The incredibly successful phenomenon of Andrew Wyeth, "an indifferent painter" exemplifies to Mr. Feild the public ignorance. With "no sense for color or pattern." Wyeth has grown rich on a "trick idea --that of recalling the old America." "He knows that if he painted a terrible tumble-down outhouse with a broken toilet seat and called it 'Those Were the Days' people would break down and sob before it."
By eliminating human life in his watercolors, Mr. Feild assured no contamination of the natural beauty by an ideological or social content. But the artist himself is a vehement social critic, a non-conformist who has often been considered "a rather dangerous sort of communist." The Aleutian bomb, contemporary art, the environmental crisis, the Indochina war indicate to him a social insanity.
Two periods of training in Mr. Feild's career were incorporated in his exhibit. As his first job in America upon return from fighting in World War I and studying art in Paris at the Julian Academy, he was apprenticed to a Boston stainglass maker. Light in one of Mr. Feild's living room windows shines through a round stainglass of St.

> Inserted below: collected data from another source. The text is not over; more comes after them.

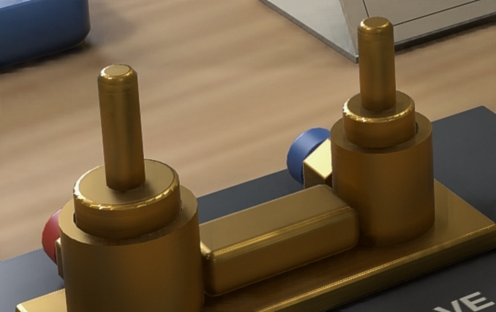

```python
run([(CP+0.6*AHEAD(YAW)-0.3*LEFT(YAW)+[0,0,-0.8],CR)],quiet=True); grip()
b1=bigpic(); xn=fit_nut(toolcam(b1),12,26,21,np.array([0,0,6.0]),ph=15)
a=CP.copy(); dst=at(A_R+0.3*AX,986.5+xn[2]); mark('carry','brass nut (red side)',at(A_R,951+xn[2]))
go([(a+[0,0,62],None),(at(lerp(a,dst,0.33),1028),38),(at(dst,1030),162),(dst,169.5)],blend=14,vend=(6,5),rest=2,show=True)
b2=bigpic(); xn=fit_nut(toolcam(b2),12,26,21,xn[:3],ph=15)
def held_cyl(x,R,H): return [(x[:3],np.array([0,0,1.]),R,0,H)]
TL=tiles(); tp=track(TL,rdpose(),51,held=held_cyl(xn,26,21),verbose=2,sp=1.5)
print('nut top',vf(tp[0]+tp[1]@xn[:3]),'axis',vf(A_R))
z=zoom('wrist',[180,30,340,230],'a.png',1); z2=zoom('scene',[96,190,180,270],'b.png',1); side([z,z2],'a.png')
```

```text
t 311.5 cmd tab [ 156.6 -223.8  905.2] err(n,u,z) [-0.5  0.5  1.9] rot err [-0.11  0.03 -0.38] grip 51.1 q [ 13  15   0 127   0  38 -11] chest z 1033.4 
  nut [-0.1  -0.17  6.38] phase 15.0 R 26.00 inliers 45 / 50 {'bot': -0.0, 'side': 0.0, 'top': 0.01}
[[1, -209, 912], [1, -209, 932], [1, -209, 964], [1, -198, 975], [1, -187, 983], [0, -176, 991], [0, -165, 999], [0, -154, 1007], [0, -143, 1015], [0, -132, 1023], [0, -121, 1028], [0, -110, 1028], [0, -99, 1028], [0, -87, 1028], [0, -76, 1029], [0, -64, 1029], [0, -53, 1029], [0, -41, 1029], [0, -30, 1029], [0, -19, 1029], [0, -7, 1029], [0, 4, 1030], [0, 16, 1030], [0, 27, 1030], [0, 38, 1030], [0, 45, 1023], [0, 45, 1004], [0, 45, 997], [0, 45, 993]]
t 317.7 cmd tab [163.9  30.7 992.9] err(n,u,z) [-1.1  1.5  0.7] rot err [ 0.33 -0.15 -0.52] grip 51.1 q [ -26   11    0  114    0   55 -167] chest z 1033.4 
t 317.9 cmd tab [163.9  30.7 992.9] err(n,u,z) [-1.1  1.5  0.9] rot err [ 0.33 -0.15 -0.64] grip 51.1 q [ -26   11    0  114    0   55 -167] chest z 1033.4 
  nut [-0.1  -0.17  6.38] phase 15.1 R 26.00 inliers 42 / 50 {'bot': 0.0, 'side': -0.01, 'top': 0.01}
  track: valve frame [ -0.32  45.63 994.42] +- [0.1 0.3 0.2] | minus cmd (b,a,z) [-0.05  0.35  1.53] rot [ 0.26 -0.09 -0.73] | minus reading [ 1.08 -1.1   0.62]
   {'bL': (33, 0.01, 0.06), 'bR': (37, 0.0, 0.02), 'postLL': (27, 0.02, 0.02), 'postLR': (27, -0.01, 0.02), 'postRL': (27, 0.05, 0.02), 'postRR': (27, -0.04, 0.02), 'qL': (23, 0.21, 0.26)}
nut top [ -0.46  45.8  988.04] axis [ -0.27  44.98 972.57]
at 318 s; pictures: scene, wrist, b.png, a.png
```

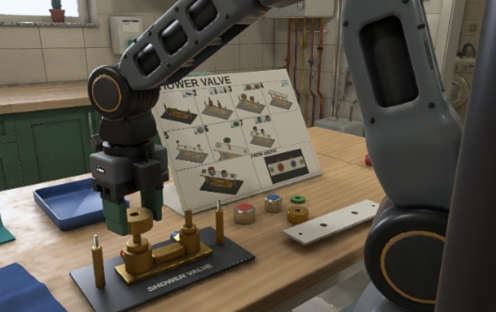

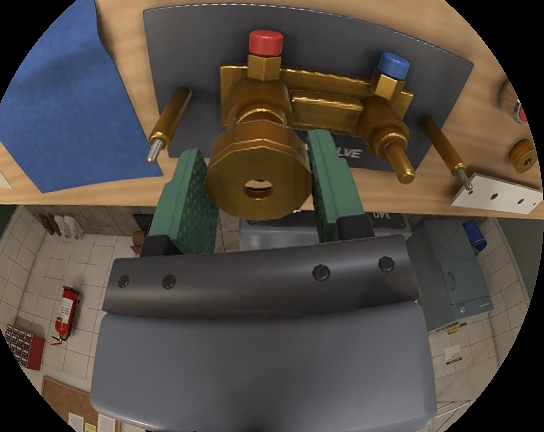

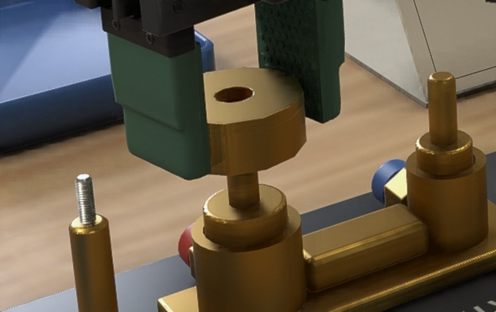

Francis, a gift of his employer. His sensitivity to light and color were further enhanced at the Disney studios in the late 1930s. Mr. Feild still contends animation is "the total aesthetic experience," the most "difficult art form" yet developed. Involving language, music, movement, controlled color, its potential was nearly unlimited. That in five years it developed in sophistication from "Mickey Mouse" to "Fantasia" suggested to Mr. Feild that, given 20 more years, it might have been possible to animate Dante. But the comparative economy killed animation. Like stainglass, Mr. Feild believes it will be a lost art form until our culture forgoes Mammon.
Mr. Feild is a proud possessor of one Turner landscape engraving entitled "Peat Moss of Scotland." He explains its long pedigree. Turner gave it to Ruskin who presented it to Charles Eliot Norton. From Charles Norton it passed to Denman Ross, who gave it to Arthur Pope, a noted Fogg professor and Mr. Feild's one-time boss, during the years Mr. Feild taught the principles of drawing and design at Harvard. Mr. Pope gave it to Mr. Feild, his student and colleague. It seems particularly moving and fitting that this gentle artist and teacher with an independent and fighting spirit should be the final owner of a landscape by a master he most respected.